Правое кресло, украшенное зубчатым венцом, пустовало. Человек, занимавший его по праву рождения, стоял у крайнего окна, легко опершись на подоконник. Цветные стекла изображали спелые гроздья винограда, перевитые лозами, и сиреневый отблеск ложился на лицо человека, превращая наследственную худобу в изможденность. Сирень впалых щек. Сиреневые борозды морщин. Складки у красиво, может быть, слишком красиво очерченного рта. И ночь глубоко посаженных глаз. Такие лица обычно называют птичьими, но здесь скорее подходило сравнение с муравьем или «травяным монашком». Густав-Хальдред, прозванный Быстрым, XVIII герцог Хенингский, был знаком с ожиданием понаслышке. Всего дважды ему довелось томиться в предвкушении желаемого. Первый раз – почти шестьдесят лет тому назад, во время собственного Обряда. Но тогда Душегуб опоздал на минуту-другую, так что первый раз, пожалуй, не в счет.
И вот – сейчас.
Герцог Густав машинально дернул плечом. Жеста не уловил никто: так, легкая рябь воздуха, шутка сквозняка.
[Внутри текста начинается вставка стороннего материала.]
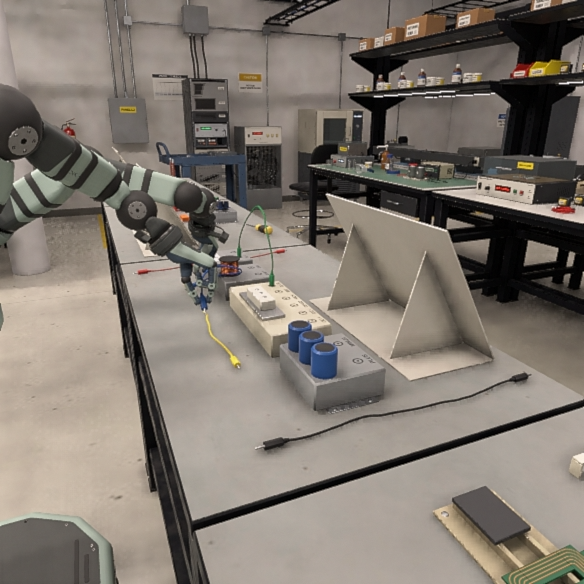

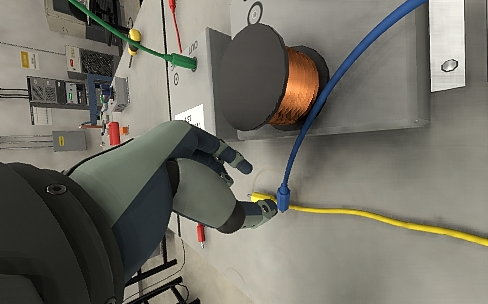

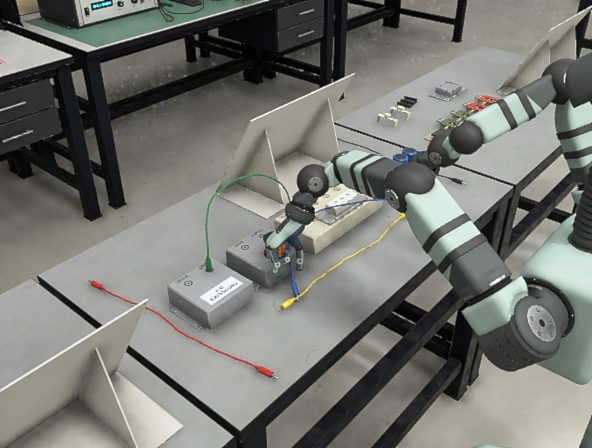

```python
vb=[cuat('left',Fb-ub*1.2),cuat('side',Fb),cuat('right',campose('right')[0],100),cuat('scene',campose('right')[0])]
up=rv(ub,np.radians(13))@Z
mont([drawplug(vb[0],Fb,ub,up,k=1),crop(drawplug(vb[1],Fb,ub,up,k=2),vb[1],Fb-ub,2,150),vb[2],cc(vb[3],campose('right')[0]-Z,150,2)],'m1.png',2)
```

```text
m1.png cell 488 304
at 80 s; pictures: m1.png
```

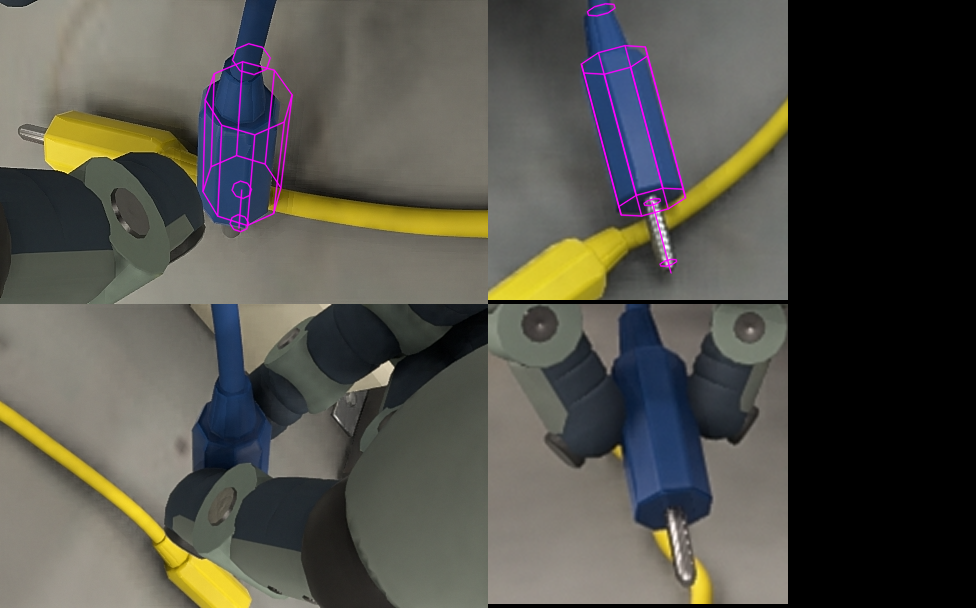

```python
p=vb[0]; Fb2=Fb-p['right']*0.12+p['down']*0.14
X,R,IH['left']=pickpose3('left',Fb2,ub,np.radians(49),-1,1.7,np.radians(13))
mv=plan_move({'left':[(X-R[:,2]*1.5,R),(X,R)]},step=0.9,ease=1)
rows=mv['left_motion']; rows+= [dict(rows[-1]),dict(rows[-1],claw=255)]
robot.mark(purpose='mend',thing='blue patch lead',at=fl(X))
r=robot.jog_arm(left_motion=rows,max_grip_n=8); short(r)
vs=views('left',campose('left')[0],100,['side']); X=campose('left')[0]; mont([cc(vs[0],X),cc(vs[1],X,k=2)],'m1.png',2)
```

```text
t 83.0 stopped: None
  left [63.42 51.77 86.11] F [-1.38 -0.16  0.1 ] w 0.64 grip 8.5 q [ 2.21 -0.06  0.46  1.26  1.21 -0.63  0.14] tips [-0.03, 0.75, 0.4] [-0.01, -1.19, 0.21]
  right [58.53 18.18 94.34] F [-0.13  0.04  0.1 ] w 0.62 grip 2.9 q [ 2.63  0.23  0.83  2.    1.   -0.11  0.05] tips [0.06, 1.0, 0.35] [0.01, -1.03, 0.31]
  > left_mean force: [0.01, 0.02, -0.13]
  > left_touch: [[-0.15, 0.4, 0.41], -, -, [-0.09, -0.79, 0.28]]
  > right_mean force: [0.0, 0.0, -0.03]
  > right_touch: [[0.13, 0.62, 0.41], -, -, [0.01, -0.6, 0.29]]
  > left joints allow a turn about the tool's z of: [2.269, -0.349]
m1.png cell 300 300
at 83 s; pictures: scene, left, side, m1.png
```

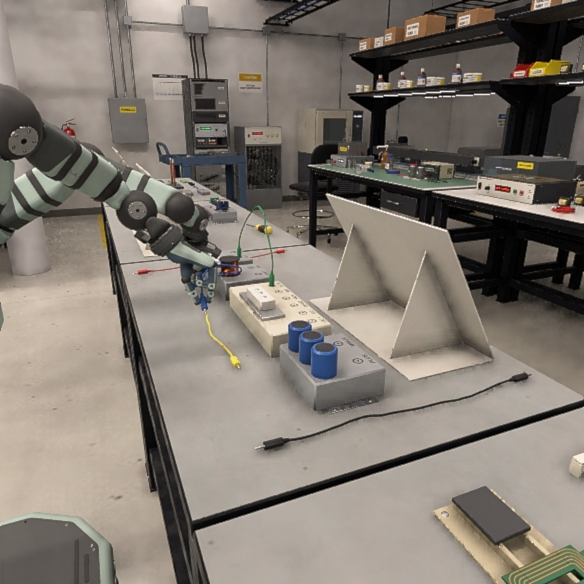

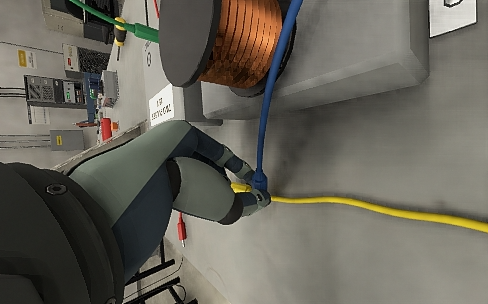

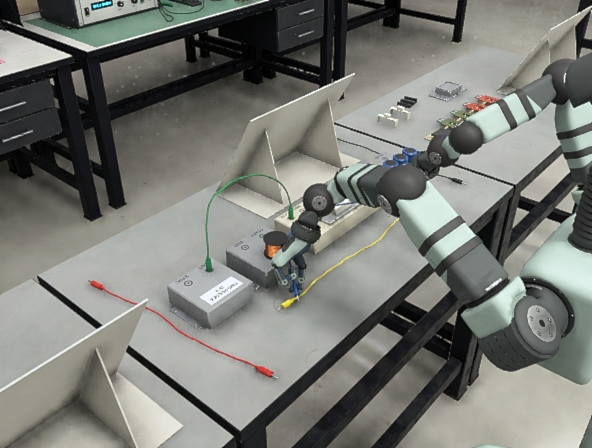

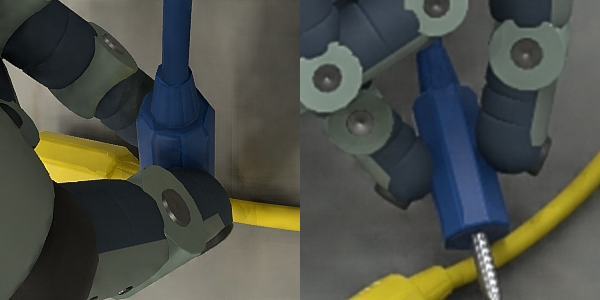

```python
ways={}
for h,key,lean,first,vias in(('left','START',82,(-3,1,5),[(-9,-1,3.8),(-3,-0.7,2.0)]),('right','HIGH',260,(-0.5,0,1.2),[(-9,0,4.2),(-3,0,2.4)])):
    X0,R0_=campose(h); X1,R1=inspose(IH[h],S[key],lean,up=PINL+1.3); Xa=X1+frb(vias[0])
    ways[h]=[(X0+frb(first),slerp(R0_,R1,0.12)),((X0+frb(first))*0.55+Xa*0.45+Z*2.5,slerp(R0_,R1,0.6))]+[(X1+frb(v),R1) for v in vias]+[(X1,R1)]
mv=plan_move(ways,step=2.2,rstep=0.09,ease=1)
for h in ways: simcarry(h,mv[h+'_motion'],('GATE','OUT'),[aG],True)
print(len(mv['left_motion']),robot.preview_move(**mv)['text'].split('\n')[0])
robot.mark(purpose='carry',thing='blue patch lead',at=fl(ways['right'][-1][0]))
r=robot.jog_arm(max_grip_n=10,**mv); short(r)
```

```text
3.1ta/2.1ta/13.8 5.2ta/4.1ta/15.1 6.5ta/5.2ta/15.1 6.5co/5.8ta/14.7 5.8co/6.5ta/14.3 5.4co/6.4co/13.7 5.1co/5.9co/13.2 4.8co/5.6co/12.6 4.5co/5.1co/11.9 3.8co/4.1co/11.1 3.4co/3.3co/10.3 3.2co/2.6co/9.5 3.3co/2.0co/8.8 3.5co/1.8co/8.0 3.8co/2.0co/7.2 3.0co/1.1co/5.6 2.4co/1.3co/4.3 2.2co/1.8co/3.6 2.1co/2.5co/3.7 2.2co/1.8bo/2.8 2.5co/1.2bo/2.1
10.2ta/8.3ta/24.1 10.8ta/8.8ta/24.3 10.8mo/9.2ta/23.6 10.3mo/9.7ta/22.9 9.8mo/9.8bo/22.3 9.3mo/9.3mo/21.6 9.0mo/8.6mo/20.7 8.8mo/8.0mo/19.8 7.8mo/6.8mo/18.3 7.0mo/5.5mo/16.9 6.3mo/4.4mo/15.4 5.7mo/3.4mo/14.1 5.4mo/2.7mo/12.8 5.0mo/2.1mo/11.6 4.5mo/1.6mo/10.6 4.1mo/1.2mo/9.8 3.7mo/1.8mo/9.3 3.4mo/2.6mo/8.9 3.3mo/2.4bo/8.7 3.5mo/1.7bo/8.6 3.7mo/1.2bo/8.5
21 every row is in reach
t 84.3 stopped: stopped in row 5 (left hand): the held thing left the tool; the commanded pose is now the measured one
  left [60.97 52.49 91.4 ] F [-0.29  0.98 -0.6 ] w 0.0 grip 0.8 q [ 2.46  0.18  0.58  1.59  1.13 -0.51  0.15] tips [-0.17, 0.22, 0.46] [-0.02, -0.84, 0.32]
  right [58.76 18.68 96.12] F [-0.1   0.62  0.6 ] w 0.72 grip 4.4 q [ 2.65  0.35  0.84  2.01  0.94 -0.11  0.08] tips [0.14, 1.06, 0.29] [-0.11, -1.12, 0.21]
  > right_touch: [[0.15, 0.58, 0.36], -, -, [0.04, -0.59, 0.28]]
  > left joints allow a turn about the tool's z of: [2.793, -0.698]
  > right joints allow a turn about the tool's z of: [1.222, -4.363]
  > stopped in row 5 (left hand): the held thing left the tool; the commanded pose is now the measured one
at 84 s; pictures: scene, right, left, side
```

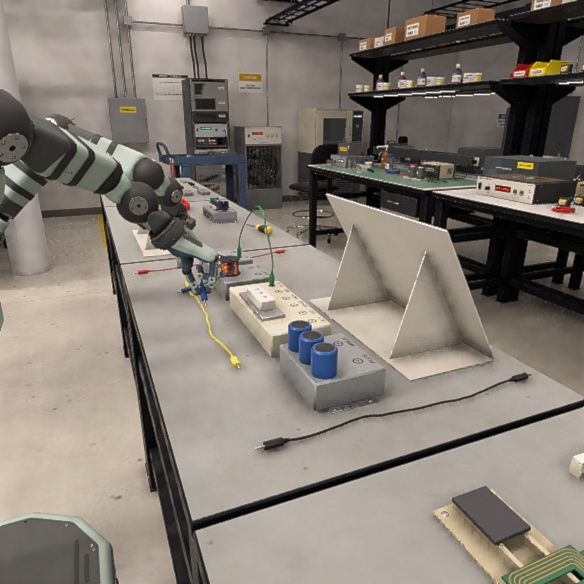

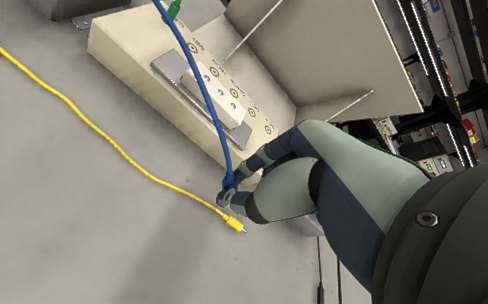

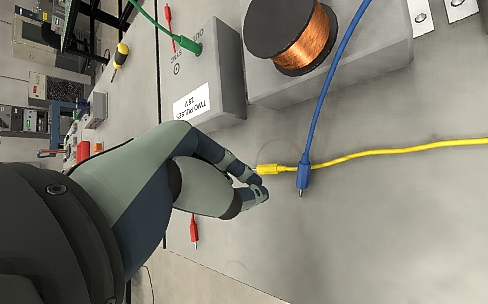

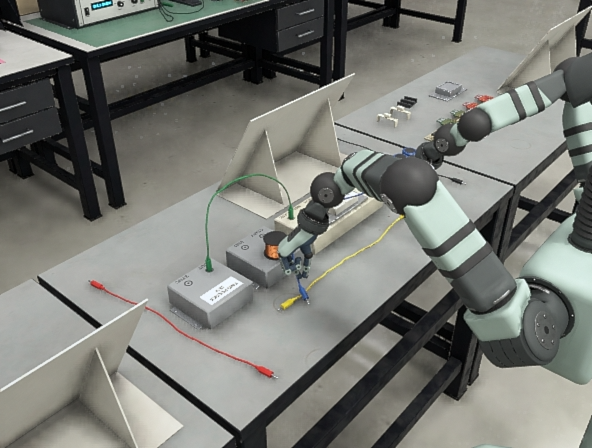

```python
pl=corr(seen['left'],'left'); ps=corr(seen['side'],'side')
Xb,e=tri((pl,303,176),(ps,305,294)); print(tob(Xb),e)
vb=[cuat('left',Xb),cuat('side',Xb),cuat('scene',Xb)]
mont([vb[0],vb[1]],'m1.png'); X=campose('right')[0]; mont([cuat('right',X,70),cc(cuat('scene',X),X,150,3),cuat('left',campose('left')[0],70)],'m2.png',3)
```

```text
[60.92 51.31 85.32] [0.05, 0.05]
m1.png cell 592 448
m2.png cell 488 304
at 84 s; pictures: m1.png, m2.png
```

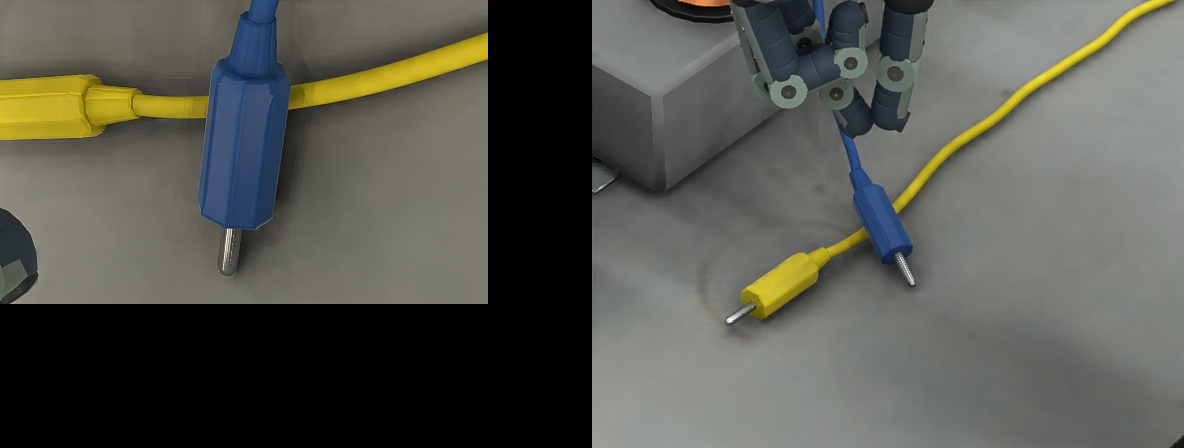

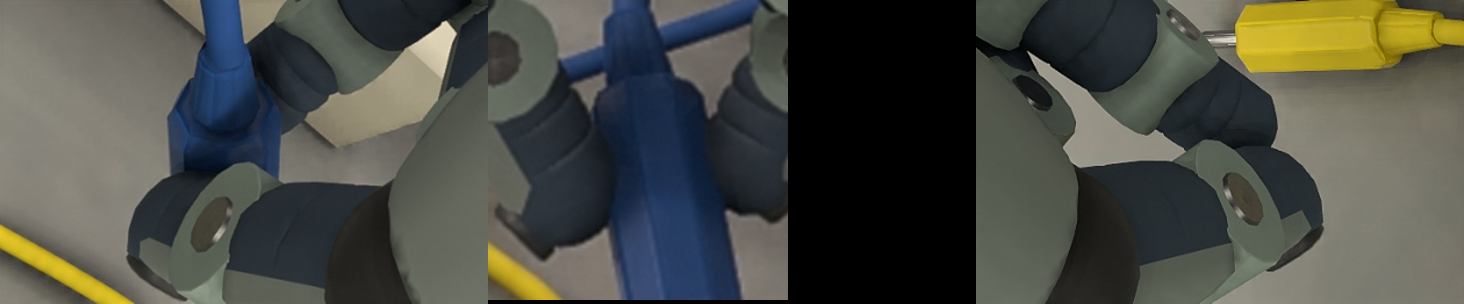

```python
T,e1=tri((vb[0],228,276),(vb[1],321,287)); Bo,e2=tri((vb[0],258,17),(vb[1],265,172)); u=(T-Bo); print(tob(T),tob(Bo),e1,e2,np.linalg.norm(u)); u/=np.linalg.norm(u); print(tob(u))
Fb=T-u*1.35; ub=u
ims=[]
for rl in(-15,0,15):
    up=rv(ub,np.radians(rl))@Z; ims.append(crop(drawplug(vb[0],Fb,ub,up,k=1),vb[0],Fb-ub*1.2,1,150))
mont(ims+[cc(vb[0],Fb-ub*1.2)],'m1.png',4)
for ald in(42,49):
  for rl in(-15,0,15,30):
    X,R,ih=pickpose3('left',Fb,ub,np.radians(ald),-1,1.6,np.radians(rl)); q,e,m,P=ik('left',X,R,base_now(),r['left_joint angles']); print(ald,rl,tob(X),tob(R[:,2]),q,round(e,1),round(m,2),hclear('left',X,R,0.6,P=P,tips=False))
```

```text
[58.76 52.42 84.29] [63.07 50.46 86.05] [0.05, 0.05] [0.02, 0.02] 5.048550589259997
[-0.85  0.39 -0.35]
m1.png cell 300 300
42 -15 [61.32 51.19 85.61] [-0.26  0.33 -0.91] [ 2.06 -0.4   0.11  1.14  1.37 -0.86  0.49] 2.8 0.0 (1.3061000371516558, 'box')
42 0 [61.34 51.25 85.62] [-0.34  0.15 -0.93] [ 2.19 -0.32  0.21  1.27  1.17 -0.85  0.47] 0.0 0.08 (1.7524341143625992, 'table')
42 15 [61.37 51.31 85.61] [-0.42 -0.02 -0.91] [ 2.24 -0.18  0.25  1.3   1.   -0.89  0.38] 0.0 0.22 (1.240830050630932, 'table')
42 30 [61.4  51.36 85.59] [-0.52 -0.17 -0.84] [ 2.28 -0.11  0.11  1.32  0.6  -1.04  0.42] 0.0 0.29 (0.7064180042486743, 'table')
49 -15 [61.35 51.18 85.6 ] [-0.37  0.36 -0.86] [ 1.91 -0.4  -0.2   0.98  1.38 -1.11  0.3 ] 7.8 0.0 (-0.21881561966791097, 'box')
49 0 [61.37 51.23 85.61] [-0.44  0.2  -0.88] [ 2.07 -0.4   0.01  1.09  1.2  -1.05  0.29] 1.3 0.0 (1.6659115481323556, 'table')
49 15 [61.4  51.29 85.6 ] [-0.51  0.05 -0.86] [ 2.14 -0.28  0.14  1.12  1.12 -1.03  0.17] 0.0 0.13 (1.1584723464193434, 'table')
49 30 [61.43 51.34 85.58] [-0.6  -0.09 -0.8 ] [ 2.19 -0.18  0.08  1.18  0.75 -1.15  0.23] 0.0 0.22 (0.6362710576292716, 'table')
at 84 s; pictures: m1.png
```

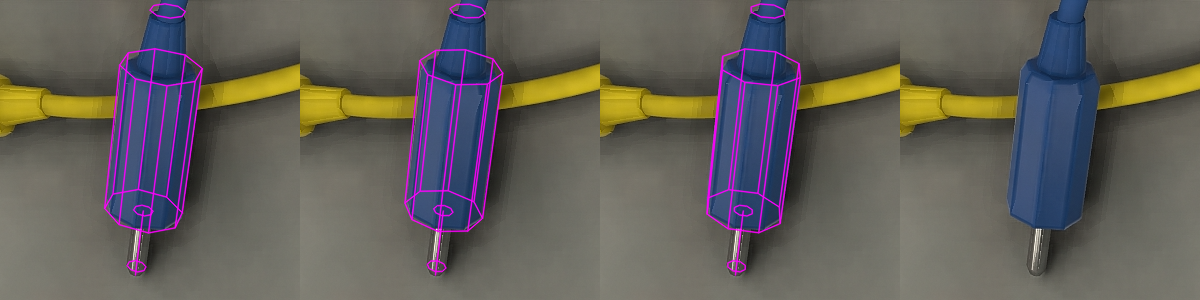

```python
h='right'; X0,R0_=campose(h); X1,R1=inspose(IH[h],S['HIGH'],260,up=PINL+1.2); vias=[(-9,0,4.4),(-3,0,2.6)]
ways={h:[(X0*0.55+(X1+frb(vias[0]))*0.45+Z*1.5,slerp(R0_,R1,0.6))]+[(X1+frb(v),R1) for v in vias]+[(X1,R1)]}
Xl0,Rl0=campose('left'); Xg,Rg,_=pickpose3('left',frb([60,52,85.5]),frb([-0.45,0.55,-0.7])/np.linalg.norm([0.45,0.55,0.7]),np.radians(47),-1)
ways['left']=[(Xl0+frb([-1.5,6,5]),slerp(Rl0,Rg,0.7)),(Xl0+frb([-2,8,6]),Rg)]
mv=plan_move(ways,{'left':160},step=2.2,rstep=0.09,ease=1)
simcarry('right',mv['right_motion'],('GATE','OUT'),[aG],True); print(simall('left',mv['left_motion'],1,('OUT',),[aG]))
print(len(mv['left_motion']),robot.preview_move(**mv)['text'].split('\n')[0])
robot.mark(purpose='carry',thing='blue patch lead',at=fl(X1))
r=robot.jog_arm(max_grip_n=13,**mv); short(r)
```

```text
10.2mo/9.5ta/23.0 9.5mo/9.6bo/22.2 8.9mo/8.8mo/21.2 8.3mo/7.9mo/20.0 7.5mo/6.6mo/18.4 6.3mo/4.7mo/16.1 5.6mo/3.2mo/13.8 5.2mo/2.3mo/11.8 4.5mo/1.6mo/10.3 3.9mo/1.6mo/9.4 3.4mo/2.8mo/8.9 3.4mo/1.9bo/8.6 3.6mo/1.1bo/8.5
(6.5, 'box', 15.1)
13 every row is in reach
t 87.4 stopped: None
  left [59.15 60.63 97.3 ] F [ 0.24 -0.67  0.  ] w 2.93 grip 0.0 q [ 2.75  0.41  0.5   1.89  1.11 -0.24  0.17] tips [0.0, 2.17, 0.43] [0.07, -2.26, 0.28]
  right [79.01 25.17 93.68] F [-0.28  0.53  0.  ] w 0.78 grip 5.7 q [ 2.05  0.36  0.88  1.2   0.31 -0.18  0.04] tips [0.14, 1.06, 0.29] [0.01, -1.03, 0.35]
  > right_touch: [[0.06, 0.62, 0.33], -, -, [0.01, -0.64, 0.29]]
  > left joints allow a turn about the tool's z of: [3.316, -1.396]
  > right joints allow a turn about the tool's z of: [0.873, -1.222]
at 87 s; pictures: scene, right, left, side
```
Впрочем, даже вспрыгни Густав Быстрый на подоконник и вернись обратно, вряд ли многие успели бы заметить вольность господина. Наверняка – жена. Баронский род Лафарг стар… да, конечно, жена заметила бы. На миг раньше, чем ее любимица борзая. Скорее всего – гюрвенал наследника, шатлен Эгмонт Дегю, как называли не обремененных титулами владельцев собственных замков. Очень вероятно – старший зять и десяток вассалов из самых знатных. И все. Самому герцогу это было прекрасно известно, иначе он никогда не позволил бы себе проявления чувств на людях. Как не позволил бы вслух, в лицо или при посторонних, вульгарно назвать Душегубом уважаемого мейстера Филиппа ван Асхе. Укорить за опоздание, разгневаться или мимоходом велеть слугам повесить долгожданного мейстера Филиппа на воротах – нет. Для Густава Быстрого существо, носящее имя «Филипп ван Асхе», было сегодня сродни дождю или радуге в небе. Придет в свой срок, сколько ни подгоняй, и нелепо досадовать на опоздание ливня. Еще нелепей велеть слугам повесить радугу на воротах, называя ее разными оскорбительными словами.